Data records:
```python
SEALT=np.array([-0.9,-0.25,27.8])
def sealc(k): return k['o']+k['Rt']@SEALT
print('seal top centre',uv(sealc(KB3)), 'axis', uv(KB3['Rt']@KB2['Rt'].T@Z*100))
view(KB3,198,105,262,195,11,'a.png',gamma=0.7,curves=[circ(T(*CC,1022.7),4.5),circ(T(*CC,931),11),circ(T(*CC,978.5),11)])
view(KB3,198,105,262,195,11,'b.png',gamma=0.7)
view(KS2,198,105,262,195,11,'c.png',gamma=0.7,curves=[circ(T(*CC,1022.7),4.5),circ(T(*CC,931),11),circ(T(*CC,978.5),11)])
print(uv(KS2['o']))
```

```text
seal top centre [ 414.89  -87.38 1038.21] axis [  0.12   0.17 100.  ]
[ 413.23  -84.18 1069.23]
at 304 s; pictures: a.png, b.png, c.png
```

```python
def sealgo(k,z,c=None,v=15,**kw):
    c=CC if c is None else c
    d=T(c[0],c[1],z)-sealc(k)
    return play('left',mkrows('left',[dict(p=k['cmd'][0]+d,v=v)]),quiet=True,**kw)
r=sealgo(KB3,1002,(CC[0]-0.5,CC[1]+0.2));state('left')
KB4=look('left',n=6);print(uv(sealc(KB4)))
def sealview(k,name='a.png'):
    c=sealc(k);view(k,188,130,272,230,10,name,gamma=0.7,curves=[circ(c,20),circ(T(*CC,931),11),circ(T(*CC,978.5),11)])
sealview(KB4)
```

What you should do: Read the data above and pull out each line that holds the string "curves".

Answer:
view(KB3,198,105,262,195,11,'a.png',gamma=0.7,curves=[circ(T(*CC,1022.7),4.5),circ(T(*CC,931),11),circ(T(*CC,978.5),11)])
view(KS2,198,105,262,195,11,'c.png',gamma=0.7,curves=[circ(T(*CC,1022.7),4.5),circ(T(*CC,931),11),circ(T(*CC,978.5),11)])
    c=sealc(k);view(k,188,130,272,230,10,name,gamma=0.7,curves=[circ(c,20),circ(T(*CC,931),11),circ(T(*CC,978.5),11)])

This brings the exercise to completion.